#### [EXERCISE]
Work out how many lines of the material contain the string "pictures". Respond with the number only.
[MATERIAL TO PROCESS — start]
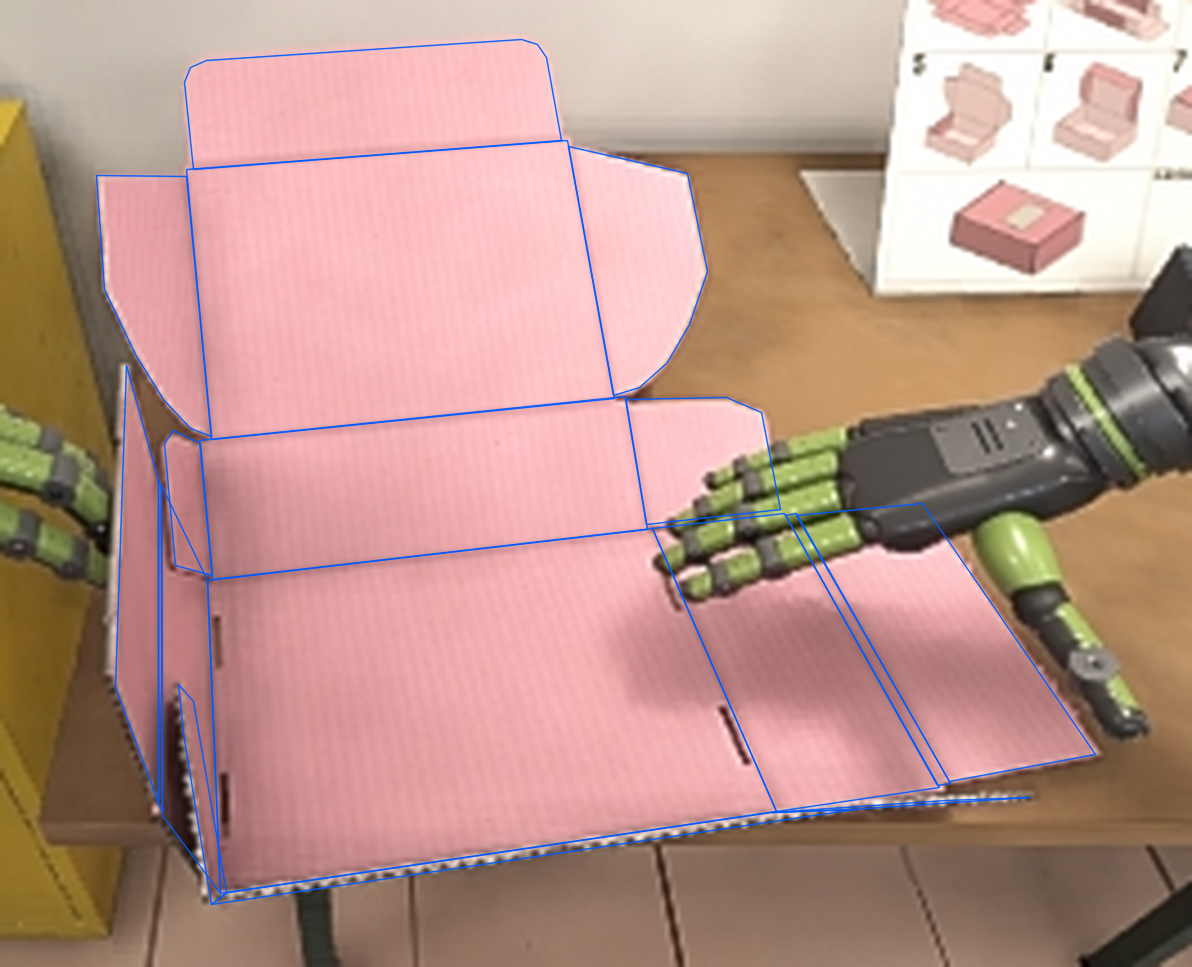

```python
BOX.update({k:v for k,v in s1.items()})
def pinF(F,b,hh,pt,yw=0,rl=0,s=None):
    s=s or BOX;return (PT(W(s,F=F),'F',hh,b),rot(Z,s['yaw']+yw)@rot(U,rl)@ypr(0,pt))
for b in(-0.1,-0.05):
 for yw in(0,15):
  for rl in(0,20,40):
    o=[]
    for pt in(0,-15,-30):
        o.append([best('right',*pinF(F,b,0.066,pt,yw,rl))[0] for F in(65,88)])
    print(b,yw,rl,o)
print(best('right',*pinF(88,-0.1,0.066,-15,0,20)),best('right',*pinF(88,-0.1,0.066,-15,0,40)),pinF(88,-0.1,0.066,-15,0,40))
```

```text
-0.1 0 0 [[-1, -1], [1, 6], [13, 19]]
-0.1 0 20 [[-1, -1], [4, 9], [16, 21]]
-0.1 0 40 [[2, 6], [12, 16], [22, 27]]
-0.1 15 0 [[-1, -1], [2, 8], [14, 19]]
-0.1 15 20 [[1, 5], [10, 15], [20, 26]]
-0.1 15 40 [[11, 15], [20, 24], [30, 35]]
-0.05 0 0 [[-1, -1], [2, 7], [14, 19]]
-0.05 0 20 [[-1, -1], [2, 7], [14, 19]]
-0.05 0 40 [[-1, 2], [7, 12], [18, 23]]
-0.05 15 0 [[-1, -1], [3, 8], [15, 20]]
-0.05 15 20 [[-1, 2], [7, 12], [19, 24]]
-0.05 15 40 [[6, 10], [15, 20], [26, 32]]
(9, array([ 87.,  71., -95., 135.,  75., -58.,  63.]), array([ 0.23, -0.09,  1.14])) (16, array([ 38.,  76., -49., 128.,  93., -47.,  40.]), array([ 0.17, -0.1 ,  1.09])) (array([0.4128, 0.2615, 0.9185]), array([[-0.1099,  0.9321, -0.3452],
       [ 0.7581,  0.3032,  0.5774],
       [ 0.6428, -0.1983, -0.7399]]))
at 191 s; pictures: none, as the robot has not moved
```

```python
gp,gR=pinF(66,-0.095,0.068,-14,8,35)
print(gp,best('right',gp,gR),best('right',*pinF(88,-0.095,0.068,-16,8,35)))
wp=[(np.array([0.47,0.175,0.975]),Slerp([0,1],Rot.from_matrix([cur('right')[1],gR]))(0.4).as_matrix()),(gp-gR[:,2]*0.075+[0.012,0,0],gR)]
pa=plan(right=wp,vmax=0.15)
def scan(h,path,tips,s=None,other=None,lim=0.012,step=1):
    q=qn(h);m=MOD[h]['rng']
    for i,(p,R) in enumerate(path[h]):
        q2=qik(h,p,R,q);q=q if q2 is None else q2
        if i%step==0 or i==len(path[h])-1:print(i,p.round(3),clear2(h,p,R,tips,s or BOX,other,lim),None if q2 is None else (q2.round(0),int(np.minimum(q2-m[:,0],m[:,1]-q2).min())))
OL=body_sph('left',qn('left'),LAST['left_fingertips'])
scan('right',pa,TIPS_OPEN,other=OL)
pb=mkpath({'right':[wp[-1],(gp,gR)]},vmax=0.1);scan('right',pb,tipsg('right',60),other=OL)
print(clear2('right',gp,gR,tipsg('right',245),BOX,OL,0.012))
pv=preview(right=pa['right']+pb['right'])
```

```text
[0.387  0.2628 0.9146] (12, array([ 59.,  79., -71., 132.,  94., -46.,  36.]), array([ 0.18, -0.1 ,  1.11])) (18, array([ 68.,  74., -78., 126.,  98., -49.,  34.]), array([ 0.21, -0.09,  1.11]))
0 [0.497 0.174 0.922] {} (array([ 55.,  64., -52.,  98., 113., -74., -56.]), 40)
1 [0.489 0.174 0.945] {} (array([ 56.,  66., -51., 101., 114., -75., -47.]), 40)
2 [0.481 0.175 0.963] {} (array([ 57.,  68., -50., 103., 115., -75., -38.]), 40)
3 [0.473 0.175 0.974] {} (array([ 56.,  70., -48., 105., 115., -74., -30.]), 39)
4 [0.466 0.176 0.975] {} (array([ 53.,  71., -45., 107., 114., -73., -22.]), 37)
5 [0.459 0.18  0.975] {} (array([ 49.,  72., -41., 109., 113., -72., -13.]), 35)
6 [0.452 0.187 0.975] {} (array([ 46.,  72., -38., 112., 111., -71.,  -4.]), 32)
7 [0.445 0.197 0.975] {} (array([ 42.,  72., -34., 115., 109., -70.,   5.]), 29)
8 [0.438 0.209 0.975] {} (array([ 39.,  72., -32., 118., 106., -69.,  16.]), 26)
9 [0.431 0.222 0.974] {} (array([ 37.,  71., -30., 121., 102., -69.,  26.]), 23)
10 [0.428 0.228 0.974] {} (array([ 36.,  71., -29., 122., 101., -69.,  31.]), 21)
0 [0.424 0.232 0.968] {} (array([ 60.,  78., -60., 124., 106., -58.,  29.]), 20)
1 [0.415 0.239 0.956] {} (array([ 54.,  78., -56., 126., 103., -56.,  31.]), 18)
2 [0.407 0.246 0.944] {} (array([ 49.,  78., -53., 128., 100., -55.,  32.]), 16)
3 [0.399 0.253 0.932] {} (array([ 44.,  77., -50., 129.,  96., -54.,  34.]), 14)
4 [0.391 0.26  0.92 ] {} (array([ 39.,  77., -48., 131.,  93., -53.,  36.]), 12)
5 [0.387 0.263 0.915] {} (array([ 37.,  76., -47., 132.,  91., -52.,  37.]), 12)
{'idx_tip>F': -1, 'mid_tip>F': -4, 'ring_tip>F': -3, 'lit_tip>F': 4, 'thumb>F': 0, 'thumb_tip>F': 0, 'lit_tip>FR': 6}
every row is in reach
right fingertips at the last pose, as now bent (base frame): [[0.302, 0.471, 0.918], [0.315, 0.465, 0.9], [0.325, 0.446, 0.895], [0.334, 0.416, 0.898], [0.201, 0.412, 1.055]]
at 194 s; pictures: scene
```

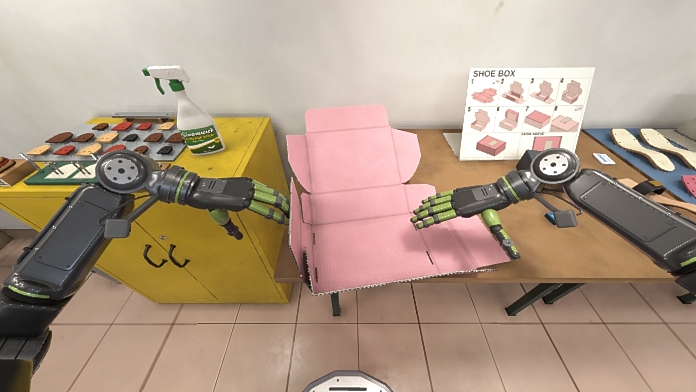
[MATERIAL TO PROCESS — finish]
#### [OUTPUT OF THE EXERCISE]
2